Your vehicle has a battery for a very good reason – it offers the initial power required to crank the engine and get the vehicle running. After that, the alternator takes over, offering the power for your accessories, as well as recharging the battery. If your battery has gone bad and then recharged, and you’ve realized that it will not hold a charge (the battery is good for a little while, but then the charge dissipates), there’s an issue somewhere in your system that must be diagnosed and repaired.
How the battery system works:
In a normal system, it works like this: Your battery gives power to the starter and the main relay. The main relay energizes the fuel pump and computer. The battery also feeds the initial electric spark to the spark plugs. Once the engine is cranked, the alternator starts turning, which produces the electricity necessary to recharge the battery and to power the engine and other parts.
The alternator should always offers enough electricity to recharge the battery and power your other parts. If it does not, then the electricity requires comes from the battery and because it’s not being recharged, it will eventually die. Of course, automotive batteries has a limited lifespan – they should be checked often after they’re about three years of age (although it’s advisable to have them checked at least twice a year no matter how new they might be).
If your battery won’t hold a charge, it means there are issues within the system that are either keeping the battery from being recharged, or draining the battery when the engine is off.
Common reasons why this happen:
- Bad Cell: Batteries will eventually die no matter what you do. They will develop a bad cell that keeps them from holding a charge and will have to be replaced. This is part of normal car maintenance. Have your battery tested every Spring and Fall to ensure that you’re able to keep from being stranded by a failed battery. Batteries most commonly “die” during hot and cold weather.

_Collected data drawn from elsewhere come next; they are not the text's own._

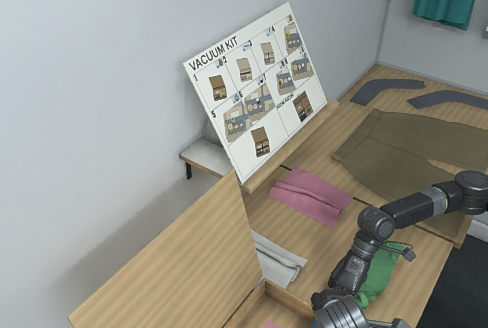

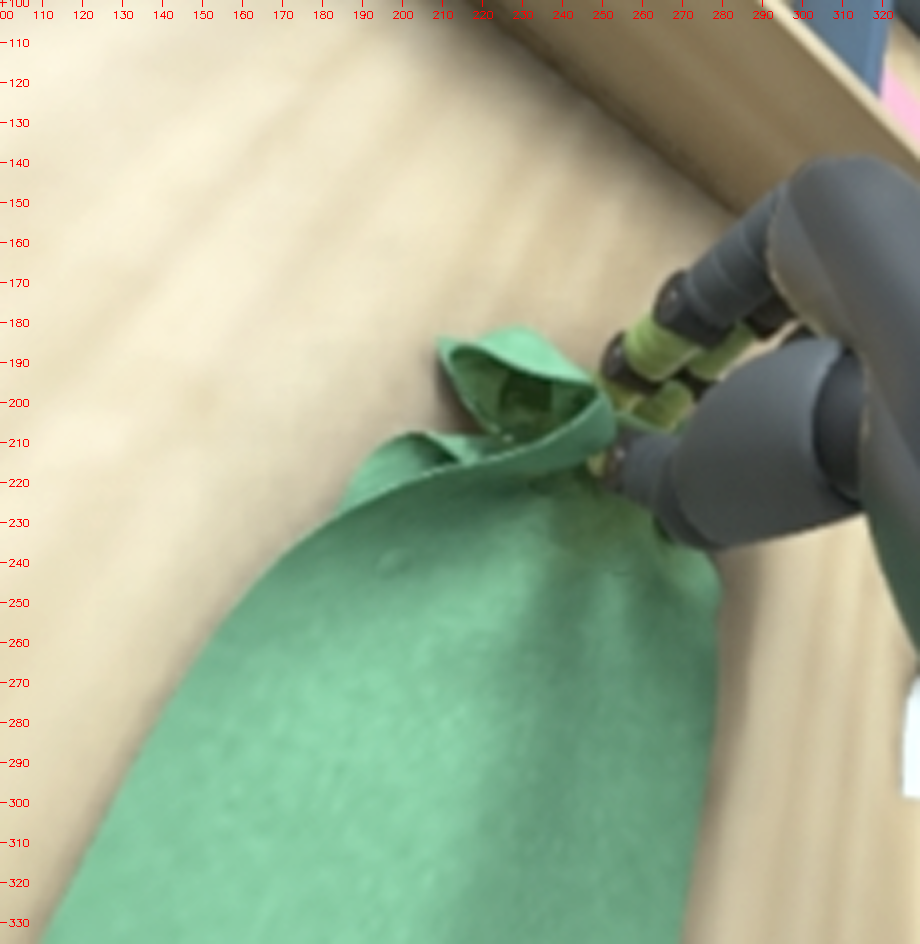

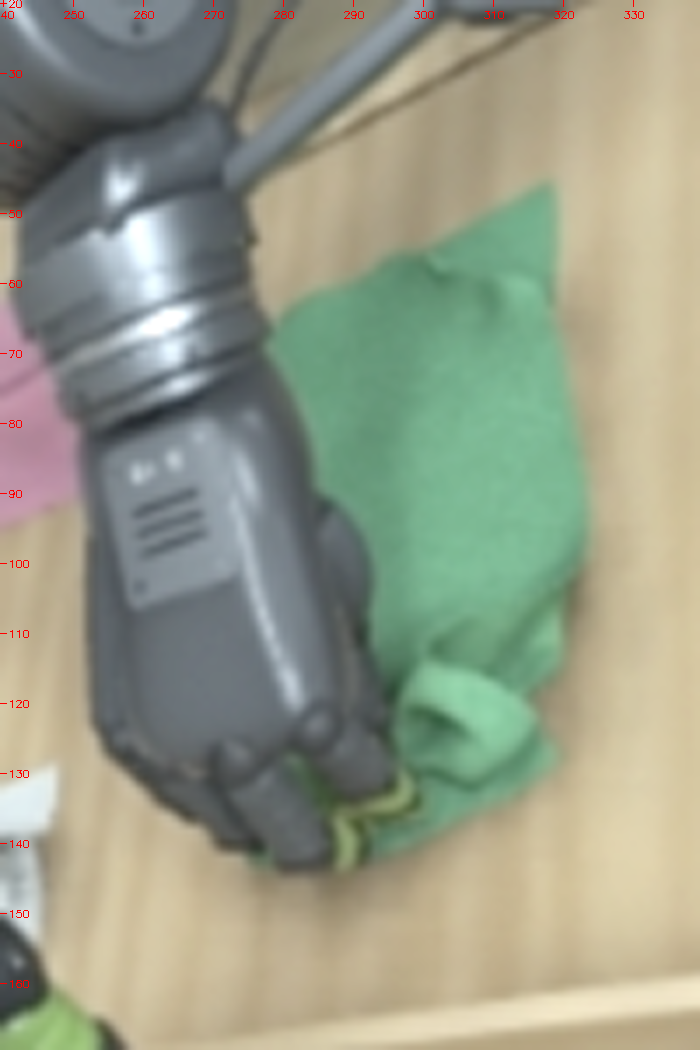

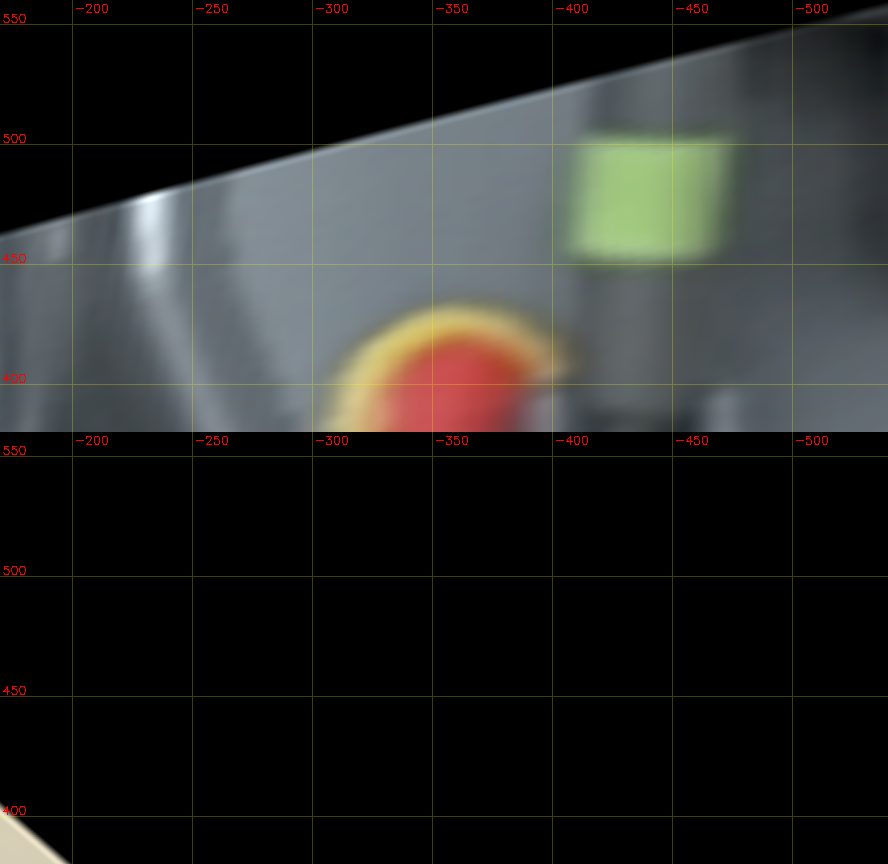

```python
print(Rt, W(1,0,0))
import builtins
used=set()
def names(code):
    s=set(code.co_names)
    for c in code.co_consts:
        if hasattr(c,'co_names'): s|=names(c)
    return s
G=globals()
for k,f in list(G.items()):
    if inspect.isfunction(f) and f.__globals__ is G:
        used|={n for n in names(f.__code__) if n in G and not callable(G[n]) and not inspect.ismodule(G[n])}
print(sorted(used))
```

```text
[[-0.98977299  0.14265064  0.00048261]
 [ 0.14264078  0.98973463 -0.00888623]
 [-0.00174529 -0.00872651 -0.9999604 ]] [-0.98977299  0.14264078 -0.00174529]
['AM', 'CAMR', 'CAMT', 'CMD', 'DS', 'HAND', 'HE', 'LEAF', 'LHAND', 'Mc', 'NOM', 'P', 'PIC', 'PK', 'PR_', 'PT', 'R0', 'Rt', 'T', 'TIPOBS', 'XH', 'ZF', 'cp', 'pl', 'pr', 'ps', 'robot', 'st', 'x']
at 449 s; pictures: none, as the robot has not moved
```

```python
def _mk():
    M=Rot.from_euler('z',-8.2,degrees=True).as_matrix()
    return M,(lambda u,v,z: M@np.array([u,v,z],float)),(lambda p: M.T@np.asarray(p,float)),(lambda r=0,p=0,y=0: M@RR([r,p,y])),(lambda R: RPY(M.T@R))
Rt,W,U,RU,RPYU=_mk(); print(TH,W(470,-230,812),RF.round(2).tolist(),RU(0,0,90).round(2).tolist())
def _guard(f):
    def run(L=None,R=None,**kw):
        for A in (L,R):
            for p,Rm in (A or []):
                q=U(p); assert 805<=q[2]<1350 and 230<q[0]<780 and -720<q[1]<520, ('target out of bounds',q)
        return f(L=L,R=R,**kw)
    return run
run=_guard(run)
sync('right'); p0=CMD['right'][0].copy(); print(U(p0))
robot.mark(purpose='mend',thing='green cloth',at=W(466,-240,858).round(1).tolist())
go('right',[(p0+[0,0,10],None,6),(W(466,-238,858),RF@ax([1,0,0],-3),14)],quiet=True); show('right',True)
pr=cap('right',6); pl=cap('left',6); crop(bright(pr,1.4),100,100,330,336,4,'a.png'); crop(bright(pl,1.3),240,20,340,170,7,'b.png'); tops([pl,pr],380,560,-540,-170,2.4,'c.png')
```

- Low Water: Some batteries have fill holes that let you to maintain them, although most modern batteries are maintenance free and don’t let you to add water. If you have a maintainable battery, topping off the water level may solve the issue.
- Faulty Alternator: If the alternator is not charging the battery while the engine is operating, the battery will not hold a charge. This is most seen if you jump the battery and the engine runs for a while, only to die again. It is also observable by watching your headlights – while the engine is running, check the lights. If they begin bright but slowly fade, chances are good that the issue is the alternator, not the battery.
- Corroded Battery Cables: Battery cables and terminals can also suffer from corrosion. As it builds up, this corrosion keeps solid contact, and can limit the charge being supplied to the battery from the alternator. Regular maintenance of your battery can stop this.
- Loose Alternator Belt: If the alternator belt gets loose (old and stretched), it will not propell the alternator properly, which means that the charge the alternator generates may not be enough to recharge the battery.
- Parasitic Drain: It might equally be that your battery and alternator are just fine, but there’s something else draining the charge. This could be something as simple as keeping the lights on, or having an accessory plugged in to an “always on” power outlet, or it could better yet be a stuck relay or something else that’s pulling power from the battery when the engine isn’t running.
How it’s done:
The mechanic will test your vehicle battery, alternator and starter. The mechanic will also check for parasitic drain and other issues that might make your battery not hold a charge. It may be necessary to change your battery in order to diagnose other system-wide problems (if the battery has developed a bad cell).
How important is battery diagnoses?
If your battery won’t hold a charge, it’s not safe to drive your vehicle. Even if your alternator is working fine, turning the vehicle off for something as simple as stopping at the gas station will mean that the engine won’t crank and you’ll have to jump it off.